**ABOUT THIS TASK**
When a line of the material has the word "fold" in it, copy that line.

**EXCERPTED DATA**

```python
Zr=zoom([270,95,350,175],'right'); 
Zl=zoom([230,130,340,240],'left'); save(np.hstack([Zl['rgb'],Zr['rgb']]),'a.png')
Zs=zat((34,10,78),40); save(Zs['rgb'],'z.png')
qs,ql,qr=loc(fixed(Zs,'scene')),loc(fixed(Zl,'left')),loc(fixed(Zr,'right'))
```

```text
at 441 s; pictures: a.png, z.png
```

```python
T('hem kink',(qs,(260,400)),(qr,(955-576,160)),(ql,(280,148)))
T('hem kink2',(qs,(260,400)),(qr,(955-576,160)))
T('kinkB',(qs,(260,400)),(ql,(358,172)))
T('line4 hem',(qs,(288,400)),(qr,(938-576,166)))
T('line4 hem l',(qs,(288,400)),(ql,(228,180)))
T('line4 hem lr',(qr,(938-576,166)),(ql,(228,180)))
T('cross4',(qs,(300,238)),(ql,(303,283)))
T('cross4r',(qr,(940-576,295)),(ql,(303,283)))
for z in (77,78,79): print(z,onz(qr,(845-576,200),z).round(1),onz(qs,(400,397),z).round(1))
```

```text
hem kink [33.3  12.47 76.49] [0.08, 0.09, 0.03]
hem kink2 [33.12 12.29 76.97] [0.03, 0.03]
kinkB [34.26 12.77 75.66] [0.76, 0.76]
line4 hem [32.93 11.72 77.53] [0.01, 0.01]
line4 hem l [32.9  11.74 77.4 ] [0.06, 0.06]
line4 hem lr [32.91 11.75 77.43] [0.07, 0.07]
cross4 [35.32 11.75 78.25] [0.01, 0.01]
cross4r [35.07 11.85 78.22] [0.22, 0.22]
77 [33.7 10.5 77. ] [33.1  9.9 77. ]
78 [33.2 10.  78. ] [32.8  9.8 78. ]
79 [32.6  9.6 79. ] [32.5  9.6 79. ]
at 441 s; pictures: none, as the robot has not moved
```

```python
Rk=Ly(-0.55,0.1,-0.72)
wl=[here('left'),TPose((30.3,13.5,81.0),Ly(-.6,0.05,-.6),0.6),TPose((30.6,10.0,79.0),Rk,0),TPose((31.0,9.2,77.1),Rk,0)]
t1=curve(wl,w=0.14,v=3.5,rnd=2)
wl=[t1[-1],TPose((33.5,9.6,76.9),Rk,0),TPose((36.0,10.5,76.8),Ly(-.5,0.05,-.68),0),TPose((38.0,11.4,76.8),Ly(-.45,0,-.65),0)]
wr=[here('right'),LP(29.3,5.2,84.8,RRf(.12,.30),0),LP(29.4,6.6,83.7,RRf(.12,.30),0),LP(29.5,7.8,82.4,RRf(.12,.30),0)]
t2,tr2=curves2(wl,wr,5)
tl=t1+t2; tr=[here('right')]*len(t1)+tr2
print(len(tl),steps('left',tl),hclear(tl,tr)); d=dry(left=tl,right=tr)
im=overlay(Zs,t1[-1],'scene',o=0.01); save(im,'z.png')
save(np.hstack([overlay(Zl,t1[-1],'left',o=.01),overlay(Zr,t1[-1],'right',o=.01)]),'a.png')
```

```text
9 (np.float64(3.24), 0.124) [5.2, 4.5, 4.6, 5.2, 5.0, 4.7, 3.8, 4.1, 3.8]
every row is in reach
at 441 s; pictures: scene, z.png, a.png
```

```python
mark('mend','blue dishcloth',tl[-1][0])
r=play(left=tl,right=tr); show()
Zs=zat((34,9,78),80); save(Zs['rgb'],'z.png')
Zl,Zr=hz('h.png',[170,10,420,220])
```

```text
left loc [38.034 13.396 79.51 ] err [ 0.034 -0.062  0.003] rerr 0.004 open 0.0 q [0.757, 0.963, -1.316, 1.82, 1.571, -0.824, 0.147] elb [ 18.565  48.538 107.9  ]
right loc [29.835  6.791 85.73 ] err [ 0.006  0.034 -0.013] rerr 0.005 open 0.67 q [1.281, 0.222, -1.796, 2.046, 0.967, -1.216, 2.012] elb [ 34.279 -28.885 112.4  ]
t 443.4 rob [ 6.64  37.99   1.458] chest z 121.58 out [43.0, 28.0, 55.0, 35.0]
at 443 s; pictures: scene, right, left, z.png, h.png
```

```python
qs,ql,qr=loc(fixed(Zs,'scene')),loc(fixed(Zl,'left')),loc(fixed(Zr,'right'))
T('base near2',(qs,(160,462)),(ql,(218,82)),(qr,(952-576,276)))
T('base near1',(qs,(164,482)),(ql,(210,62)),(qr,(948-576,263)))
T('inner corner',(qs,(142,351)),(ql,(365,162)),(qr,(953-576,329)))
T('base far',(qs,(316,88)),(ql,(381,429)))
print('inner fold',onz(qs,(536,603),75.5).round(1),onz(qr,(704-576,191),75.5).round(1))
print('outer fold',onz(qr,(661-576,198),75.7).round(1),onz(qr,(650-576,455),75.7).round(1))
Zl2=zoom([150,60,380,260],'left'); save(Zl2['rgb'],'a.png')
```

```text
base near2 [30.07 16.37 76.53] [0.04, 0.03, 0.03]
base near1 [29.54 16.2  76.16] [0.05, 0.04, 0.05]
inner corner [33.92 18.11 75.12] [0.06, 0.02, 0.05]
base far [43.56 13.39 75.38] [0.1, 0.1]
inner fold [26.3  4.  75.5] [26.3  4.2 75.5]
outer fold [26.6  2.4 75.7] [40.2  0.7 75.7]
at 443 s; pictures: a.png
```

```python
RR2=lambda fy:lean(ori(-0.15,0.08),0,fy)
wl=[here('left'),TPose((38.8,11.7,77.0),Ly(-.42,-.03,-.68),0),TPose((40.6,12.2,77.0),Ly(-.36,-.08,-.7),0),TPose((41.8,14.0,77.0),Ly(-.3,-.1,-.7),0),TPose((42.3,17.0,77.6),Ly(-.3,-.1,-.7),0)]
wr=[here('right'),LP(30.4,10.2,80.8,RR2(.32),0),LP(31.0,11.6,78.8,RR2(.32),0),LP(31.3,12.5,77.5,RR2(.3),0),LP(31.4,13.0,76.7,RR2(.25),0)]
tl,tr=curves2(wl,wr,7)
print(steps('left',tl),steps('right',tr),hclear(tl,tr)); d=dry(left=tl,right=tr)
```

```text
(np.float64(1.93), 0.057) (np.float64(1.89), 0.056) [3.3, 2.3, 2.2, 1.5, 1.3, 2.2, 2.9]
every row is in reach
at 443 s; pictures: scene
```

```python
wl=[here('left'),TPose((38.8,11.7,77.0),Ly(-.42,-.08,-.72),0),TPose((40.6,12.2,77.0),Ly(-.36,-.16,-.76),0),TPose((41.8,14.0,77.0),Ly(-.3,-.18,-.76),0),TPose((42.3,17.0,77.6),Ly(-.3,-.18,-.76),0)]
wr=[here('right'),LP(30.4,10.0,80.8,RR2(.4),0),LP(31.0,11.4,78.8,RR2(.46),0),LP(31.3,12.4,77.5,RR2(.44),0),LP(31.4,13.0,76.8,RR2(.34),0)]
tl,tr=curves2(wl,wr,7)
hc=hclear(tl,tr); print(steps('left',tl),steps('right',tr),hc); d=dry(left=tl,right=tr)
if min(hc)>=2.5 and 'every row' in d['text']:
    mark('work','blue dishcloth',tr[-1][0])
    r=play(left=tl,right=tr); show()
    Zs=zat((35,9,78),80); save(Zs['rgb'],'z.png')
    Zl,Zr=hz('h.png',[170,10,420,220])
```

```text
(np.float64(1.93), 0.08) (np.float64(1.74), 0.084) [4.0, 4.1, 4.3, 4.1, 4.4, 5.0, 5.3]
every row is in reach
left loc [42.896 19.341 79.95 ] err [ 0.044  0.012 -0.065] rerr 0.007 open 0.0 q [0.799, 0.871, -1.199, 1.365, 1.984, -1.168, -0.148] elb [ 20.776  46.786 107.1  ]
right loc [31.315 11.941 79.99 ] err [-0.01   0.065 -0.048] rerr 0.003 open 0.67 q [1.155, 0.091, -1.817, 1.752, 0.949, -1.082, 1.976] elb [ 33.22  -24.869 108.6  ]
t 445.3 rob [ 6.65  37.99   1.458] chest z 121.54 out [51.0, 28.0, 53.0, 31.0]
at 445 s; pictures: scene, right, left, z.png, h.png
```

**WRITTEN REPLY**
print('inner fold',onz(qs,(536,603),75.5).round(1),onz(qr,(704-576,191),75.5).round(1))
print('outer fold',onz(qr,(661-576,198),75.7).round(1),onz(qr,(650-576,455),75.7).round(1))
inner fold [26.3  4.  75.5] [26.3  4.2 75.5]
outer fold [26.6  2.4 75.7] [40.2  0.7 75.7]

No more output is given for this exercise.